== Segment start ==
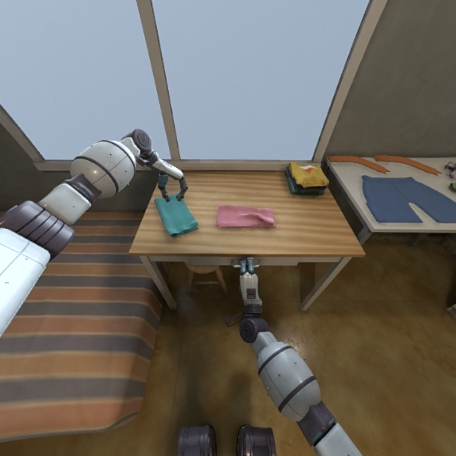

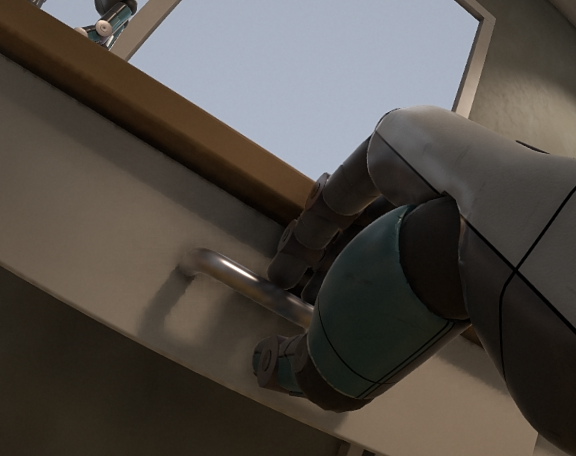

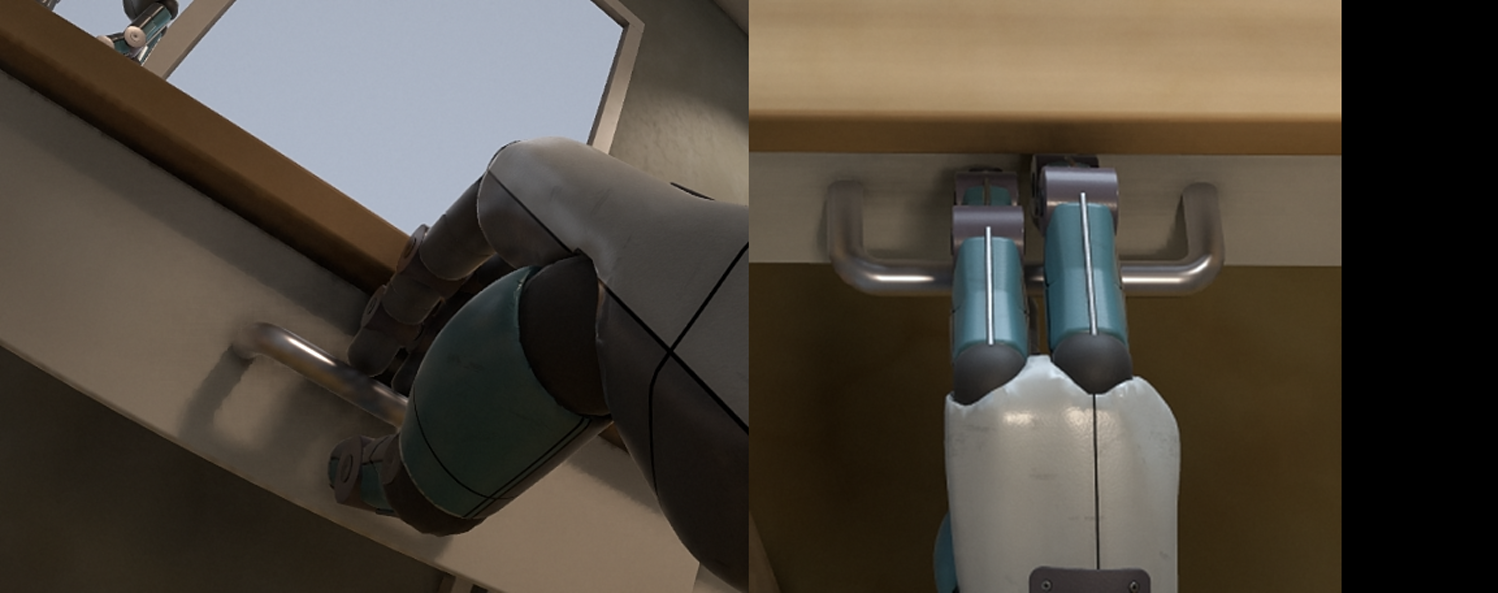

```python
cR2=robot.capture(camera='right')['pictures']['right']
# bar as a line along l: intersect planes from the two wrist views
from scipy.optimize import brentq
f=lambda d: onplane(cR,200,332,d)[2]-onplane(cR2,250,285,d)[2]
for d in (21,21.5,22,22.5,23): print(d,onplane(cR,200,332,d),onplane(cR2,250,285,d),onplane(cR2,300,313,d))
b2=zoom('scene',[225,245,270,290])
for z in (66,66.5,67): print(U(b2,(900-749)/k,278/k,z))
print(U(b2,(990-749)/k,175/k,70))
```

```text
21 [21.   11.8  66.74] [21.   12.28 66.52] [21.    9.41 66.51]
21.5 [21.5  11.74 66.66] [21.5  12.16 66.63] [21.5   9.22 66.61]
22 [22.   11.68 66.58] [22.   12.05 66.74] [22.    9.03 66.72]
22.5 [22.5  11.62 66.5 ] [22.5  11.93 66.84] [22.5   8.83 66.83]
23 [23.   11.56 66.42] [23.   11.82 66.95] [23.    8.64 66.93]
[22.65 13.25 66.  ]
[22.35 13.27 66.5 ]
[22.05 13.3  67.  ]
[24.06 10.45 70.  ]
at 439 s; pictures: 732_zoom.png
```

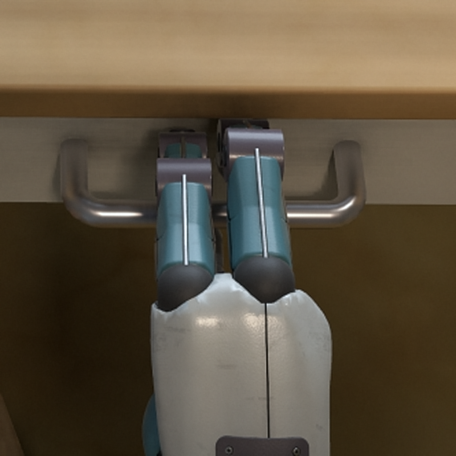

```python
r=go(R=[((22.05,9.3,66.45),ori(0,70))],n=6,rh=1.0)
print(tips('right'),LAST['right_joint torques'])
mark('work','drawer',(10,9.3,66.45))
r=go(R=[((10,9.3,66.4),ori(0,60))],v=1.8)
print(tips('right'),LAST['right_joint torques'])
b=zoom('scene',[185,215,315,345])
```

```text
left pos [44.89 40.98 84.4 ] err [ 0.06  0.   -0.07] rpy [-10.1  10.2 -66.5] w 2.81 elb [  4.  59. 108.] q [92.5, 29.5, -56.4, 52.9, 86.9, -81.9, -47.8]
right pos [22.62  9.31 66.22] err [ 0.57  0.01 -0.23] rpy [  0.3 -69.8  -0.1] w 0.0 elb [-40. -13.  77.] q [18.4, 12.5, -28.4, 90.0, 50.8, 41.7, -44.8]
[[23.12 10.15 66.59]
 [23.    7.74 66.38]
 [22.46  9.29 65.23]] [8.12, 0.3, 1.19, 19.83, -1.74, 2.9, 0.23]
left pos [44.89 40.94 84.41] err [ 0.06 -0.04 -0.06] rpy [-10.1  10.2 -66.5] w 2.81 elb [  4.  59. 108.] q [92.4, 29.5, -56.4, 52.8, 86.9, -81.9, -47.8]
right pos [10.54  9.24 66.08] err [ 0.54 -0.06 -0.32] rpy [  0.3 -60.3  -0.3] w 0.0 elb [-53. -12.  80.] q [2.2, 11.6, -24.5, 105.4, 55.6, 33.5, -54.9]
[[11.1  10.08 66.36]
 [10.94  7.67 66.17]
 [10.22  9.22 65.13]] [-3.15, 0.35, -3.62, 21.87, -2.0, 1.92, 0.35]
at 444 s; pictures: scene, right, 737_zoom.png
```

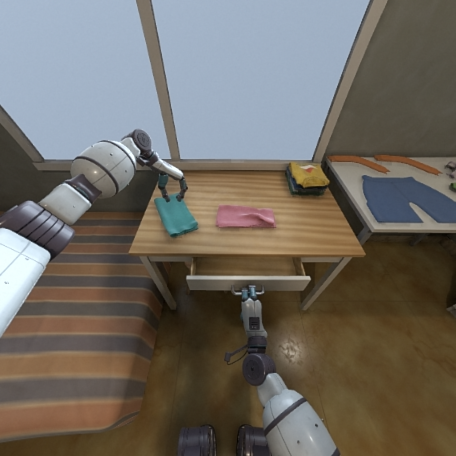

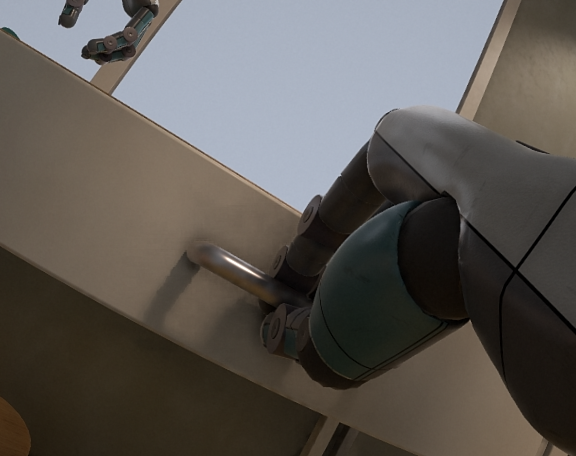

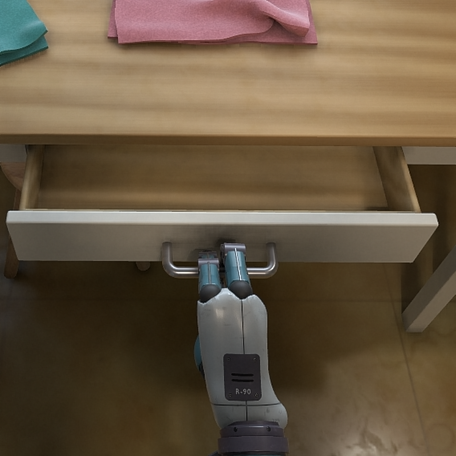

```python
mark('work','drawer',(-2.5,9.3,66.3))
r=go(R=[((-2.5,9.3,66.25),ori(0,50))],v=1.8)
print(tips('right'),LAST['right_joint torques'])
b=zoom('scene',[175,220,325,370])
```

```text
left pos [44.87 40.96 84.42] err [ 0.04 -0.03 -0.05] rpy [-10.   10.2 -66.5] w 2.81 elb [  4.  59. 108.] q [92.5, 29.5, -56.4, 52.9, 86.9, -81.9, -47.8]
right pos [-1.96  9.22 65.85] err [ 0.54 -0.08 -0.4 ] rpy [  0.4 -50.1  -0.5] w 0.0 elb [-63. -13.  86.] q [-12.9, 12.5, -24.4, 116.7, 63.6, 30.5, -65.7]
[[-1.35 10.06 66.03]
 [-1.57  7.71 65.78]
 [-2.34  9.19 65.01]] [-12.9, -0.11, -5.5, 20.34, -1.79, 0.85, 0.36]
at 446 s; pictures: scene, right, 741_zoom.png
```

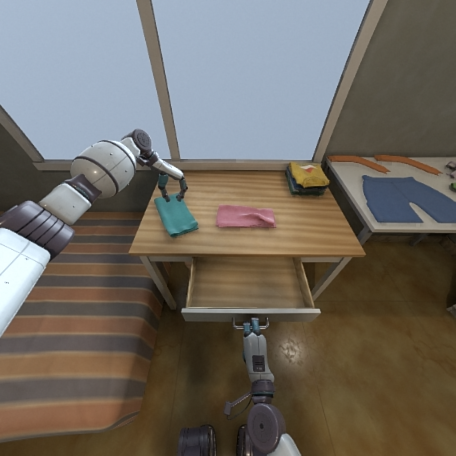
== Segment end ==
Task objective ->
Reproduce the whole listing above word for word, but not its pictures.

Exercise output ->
```python
cR2=robot.capture(camera='right')['pictures']['right']
# bar as a line along l: intersect planes from the two wrist views
from scipy.optimize import brentq
f=lambda d: onplane(cR,200,332,d)[2]-onplane(cR2,250,285,d)[2]
for d in (21,21.5,22,22.5,23): print(d,onplane(cR,200,332,d),onplane(cR2,250,285,d),onplane(cR2,300,313,d))
b2=zoom('scene',[225,245,270,290])
for z in (66,66.5,67): print(U(b2,(900-749)/k,278/k,z))
print(U(b2,(990-749)/k,175/k,70))
```

```text
21 [21.   11.8  66.74] [21.   12.28 66.52] [21.    9.41 66.51]
21.5 [21.5  11.74 66.66] [21.5  12.16 66.63] [21.5   9.22 66.61]
22 [22.   11.68 66.58] [22.   12.05 66.74] [22.    9.03 66.72]
22.5 [22.5  11.62 66.5 ] [22.5  11.93 66.84] [22.5   8.83 66.83]
23 [23.   11.56 66.42] [23.   11.82 66.95] [23.    8.64 66.93]
[22.65 13.25 66.  ]
[22.35 13.27 66.5 ]
[22.05 13.3  67.  ]
[24.06 10.45 70.  ]
at 439 s; pictures: 732_zoom.png
```


```python
r=go(R=[((22.05,9.3,66.45),ori(0,70))],n=6,rh=1.0)
print(tips('right'),LAST['right_joint torques'])
mark('work','drawer',(10,9.3,66.45))
r=go(R=[((10,9.3,66.4),ori(0,60))],v=1.8)
print(tips('right'),LAST['right_joint torques'])
b=zoom('scene',[185,215,315,345])
```

```text
left pos [44.89 40.98 84.4 ] err [ 0.06  0.   -0.07] rpy [-10.1  10.2 -66.5] w 2.81 elb [  4.  59. 108.] q [92.5, 29.5, -56.4, 52.9, 86.9, -81.9, -47.8]
right pos [22.62  9.31 66.22] err [ 0.57  0.01 -0.23] rpy [  0.3 -69.8  -0.1] w 0.0 elb [-40. -13.  77.] q [18.4, 12.5, -28.4, 90.0, 50.8, 41.7, -44.8]
[[23.12 10.15 66.59]
 [23.    7.74 66.38]
 [22.46  9.29 65.23]] [8.12, 0.3, 1.19, 19.83, -1.74, 2.9, 0.23]
left pos [44.89 40.94 84.41] err [ 0.06 -0.04 -0.06] rpy [-10.1  10.2 -66.5] w 2.81 elb [  4.  59. 108.] q [92.4, 29.5, -56.4, 52.8, 86.9, -81.9, -47.8]
right pos [10.54  9.24 66.08] err [ 0.54 -0.06 -0.32] rpy [  0.3 -60.3  -0.3] w 0.0 elb [-53. -12.  80.] q [2.2, 11.6, -24.5, 105.4, 55.6, 33.5, -54.9]
[[11.1  10.08 66.36]
 [10.94  7.67 66.17]
 [10.22  9.22 65.13]] [-3.15, 0.35, -3.62, 21.87, -2.0, 1.92, 0.35]
at 444 s; pictures: scene, right, 737_zoom.png
```




```python
mark('work','drawer',(-2.5,9.3,66.3))
r=go(R=[((-2.5,9.3,66.25),ori(0,50))],v=1.8)
print(tips('right'),LAST['right_joint torques'])
b=zoom('scene',[175,220,325,370])
```

```text
left pos [44.87 40.96 84.42] err [ 0.04 -0.03 -0.05] rpy [-10.   10.2 -66.5] w 2.81 elb [  4.  59. 108.] q [92.5, 29.5, -56.4, 52.9, 86.9, -81.9, -47.8]
right pos [-1.96  9.22 65.85] err [ 0.54 -0.08 -0.4 ] rpy [  0.4 -50.1  -0.5] w 0.0 elb [-63. -13.  86.] q [-12.9, 12.5, -24.4, 116.7, 63.6, 30.5, -65.7]
[[-1.35 10.06 66.03]
 [-1.57  7.71 65.78]
 [-2.34  9.19 65.01]] [-12.9, -0.11, -5.5, 20.34, -1.79, 0.85, 0.36]
at 446 s; pictures: scene, right, 741_zoom.png
```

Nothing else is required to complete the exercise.